Studierende und AbsolventInnen

Jetzt haben die Mitglieder das Wort

Tarifeinigung beim TV Stud

Jetzt haben die Mitglieder das Wort

Die Tarifkommission der studentischen Beschäftigten hat heute einer Tarifeinigung für einen neuen Tarifvertrag Studentische Beschäftigte (TV Stud) nach langer Beratung zugestimmt. Damit ist der längste Hochschulstreik in Deutschland ausgesetzt. In der kommenden Woche werden die Mitglieder von ver.di und GEW befragt, ob sie der Empfehlung der Tarifkommission für eine Annahme des Einigungspapiers folgen. 

Die Einigung sieht im Wesentlichen folgende Erhöhungen der Stundenlöhne von derzeit 10,98 Euro vor:

  • ab 1. Juli 2018 auf 12,30 Euro,
  • ab 1. Juli 2019 auf 12,50 Euro,
  • ab 1. Januar 2021 auf 12,68 Euro und
  • ab 1. Januar 2022 auf 12,96 Euro.

Zudem werden ab Juli 2023 die Löhne der Studentischen Beschäftigten im selben Maße wie die der anderen Hochschulbeschäftigten erhöht, die nach dem Tarifvertrag der Länder (TV-L) bezahlt werden.
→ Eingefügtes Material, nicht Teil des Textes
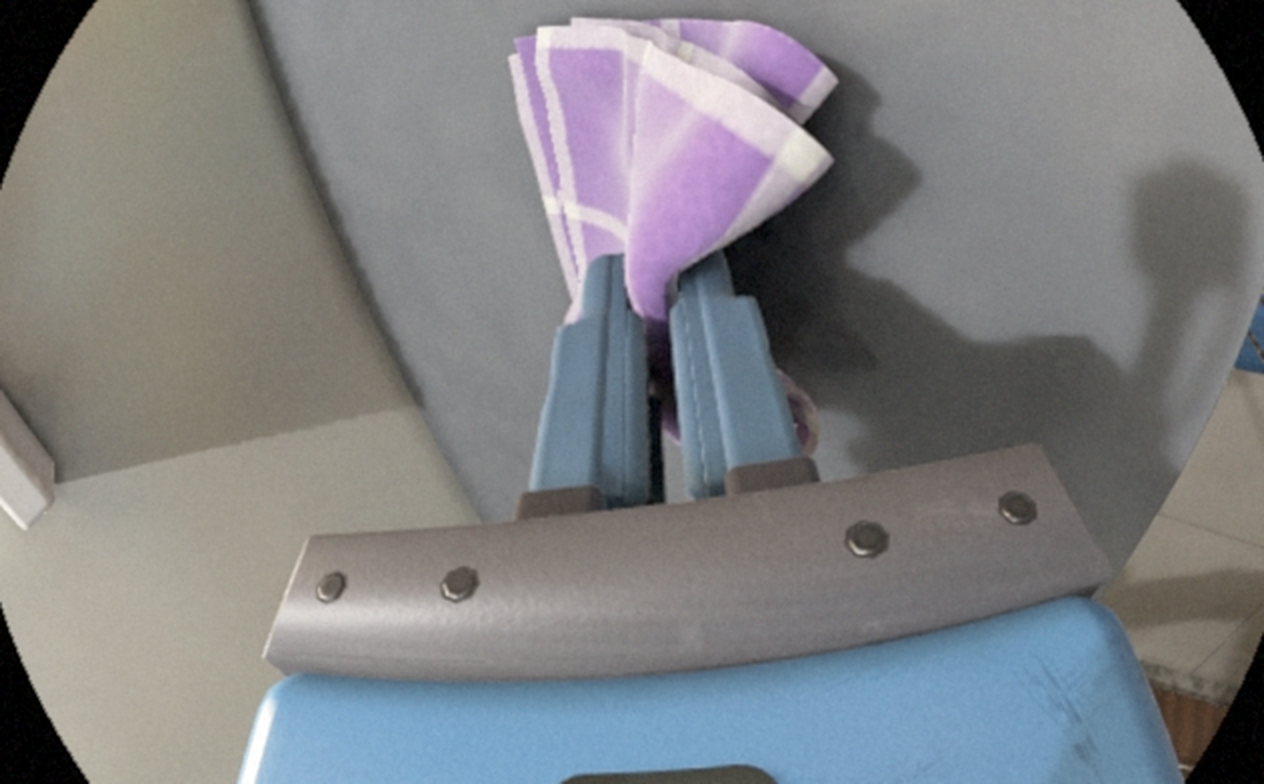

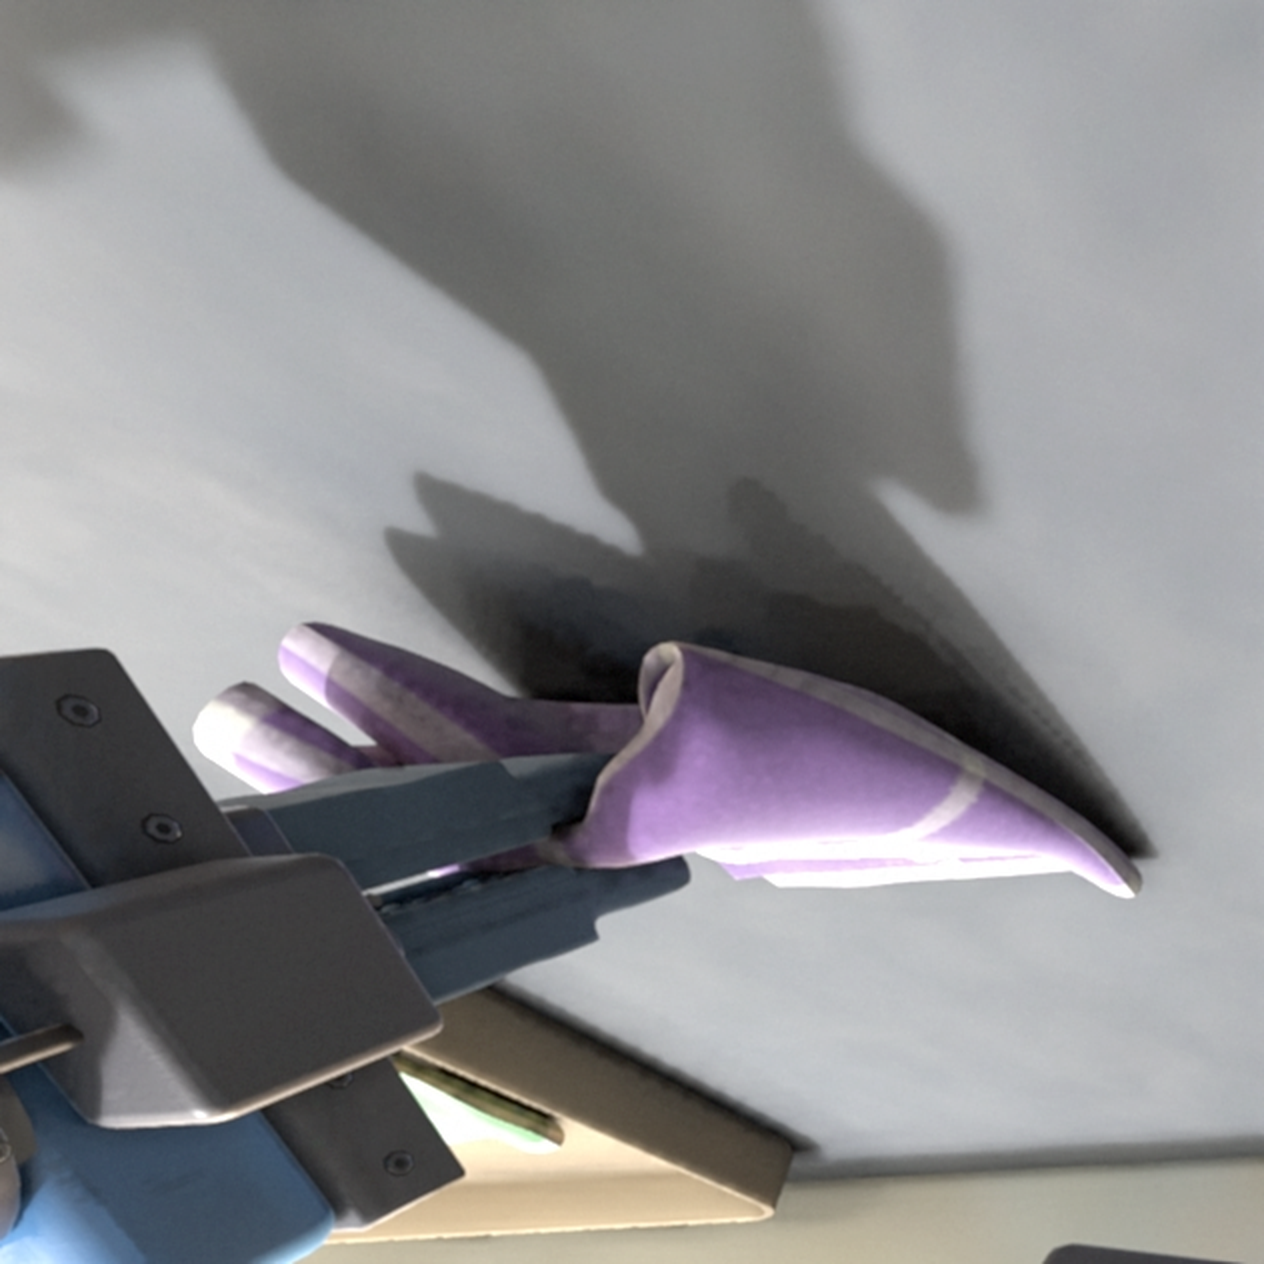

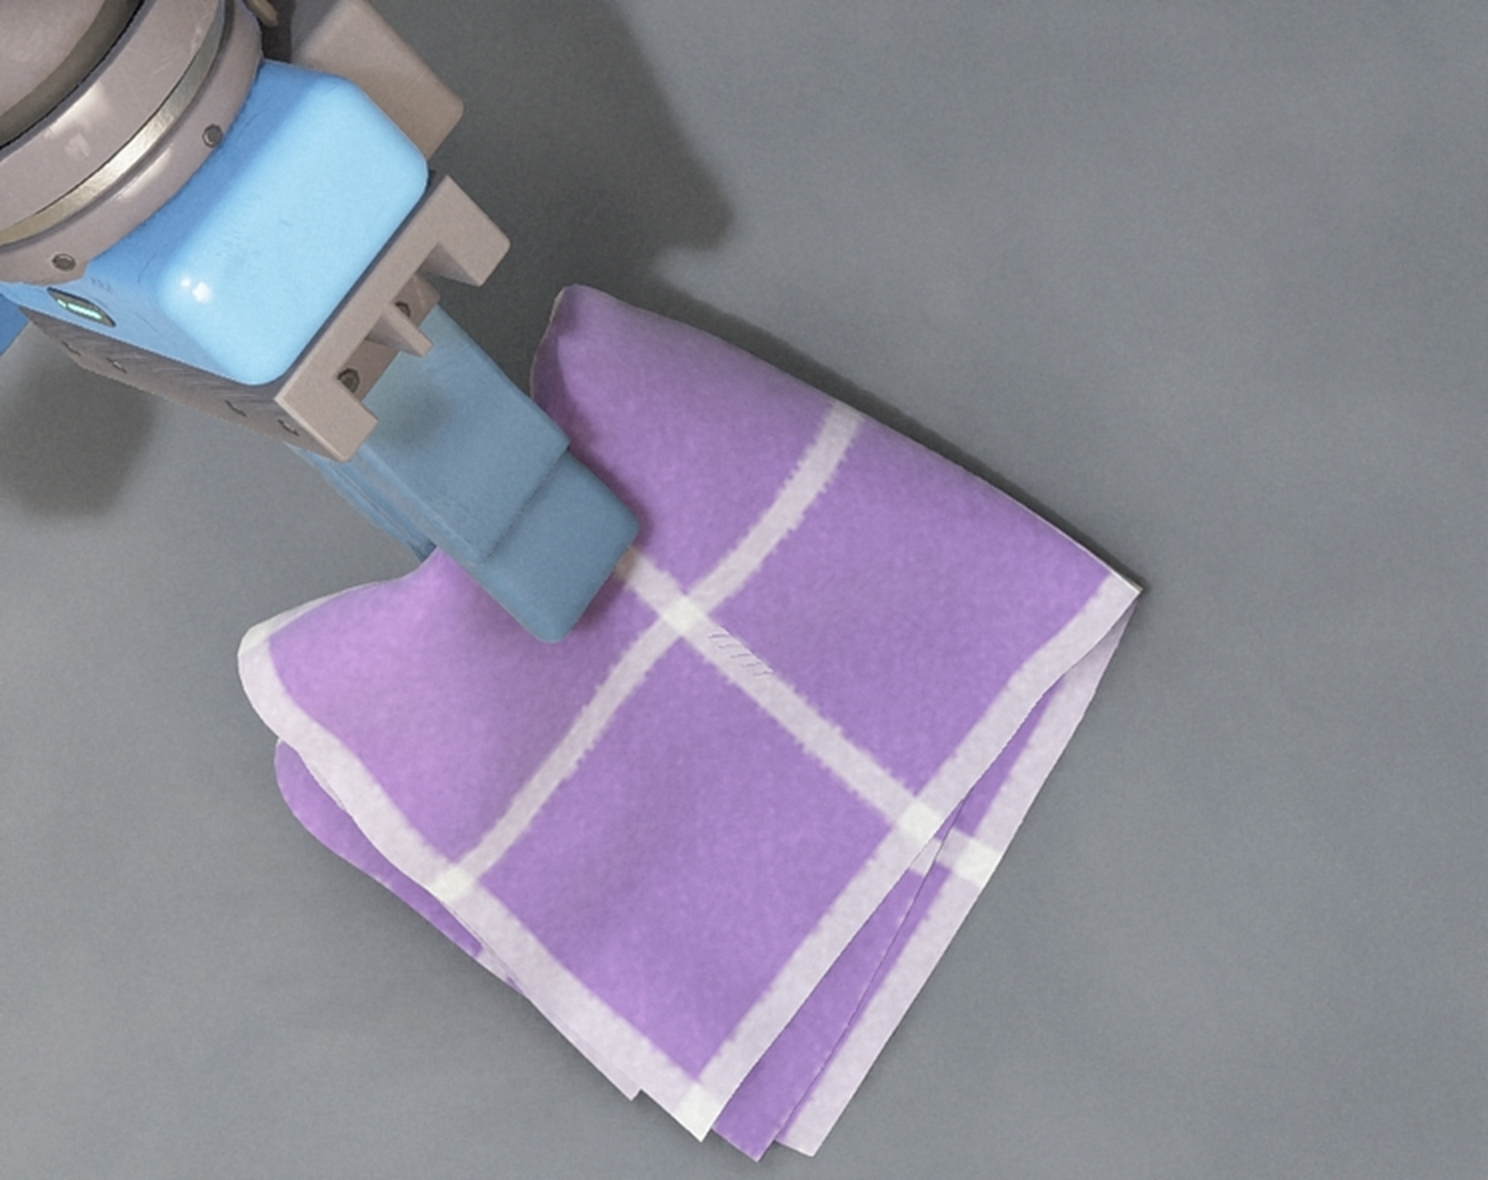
Die Hochschulen erhalten ein Widerspruchsrecht für den Fall, dass sie die TV-L-Erhöhung durch die Hochschulverträge nicht finanzieren können.

Andere wichtige Elemente der Einigung sind eine Erweiterung der Entgeltfortzahlung im Krankheitsfall von 6 auf 10 Wochen und die Erhöhung des Urlaubsanspruchs von 25 auf 30 Arbeitstage im Jahr ab 2019.
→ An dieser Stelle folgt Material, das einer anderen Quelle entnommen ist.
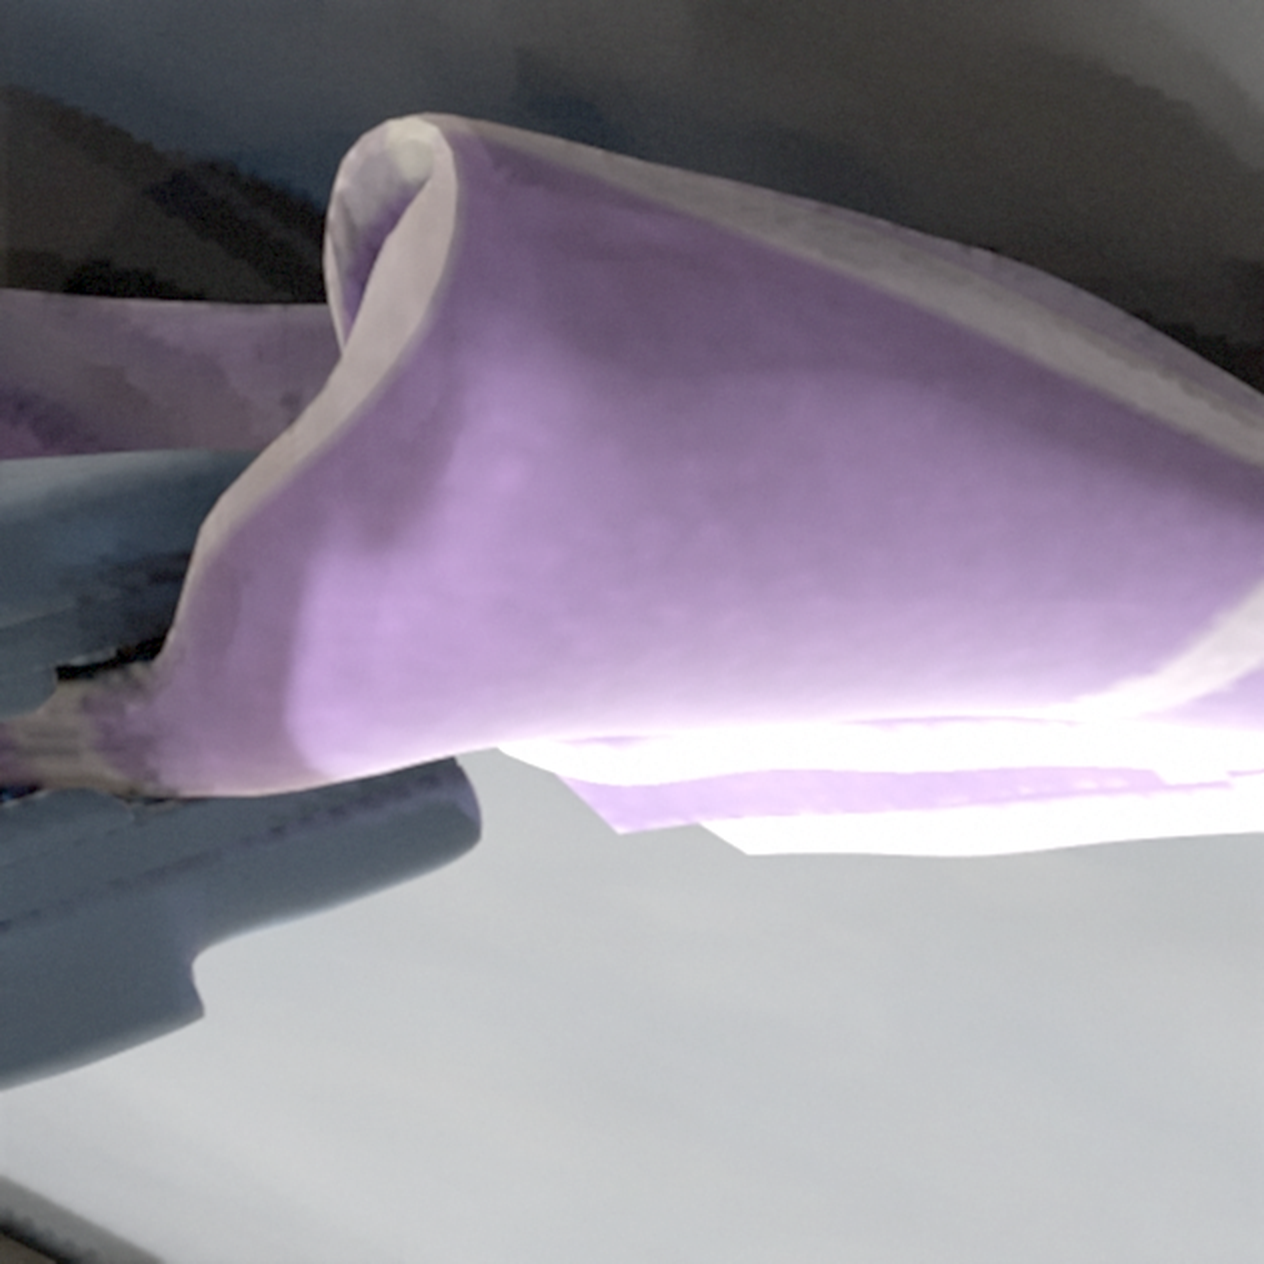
Am Montag, 2.7., werden an zahlreichen Hochschulen Informationsveranstaltungen zur Tarifeinigung stattfinden. Von Dienstag, 3.7. bis Donnerstag 5.7. findet dann eine Mitgliederbefragung statt. Informationen zu den Veranstaltungen und Abstimmungsorten werden so bald wie möglich auf https://tvstud.berlin bekannt gemacht. Weitere schriftliche Informationen zum Abschluss folgen in den nächsten Tagen.

Das jetzt vorliegende Einigungspapier ist das Ergebnis jahrelanger Bemühungen von hunderten Aktiven in der TVStud-Kampagne, des Einsatzes der Tarifkommission in 9 zähen Verhandlungsrunden und natürlich der Streikbewegung, die den Protest in bisher 39 Streiktagen an den Hochschulen und in der Stadt unübersehbar gemacht hat. Bei ihnen bedanken wir uns schon einmal bis hierhin ganz herzlich.

Jetzt haben die Mitglieder das Wort. Erst ihr Votum wird entscheiden, ob aus dem Verhandlungsergebnis ein Tarifabschluss wird.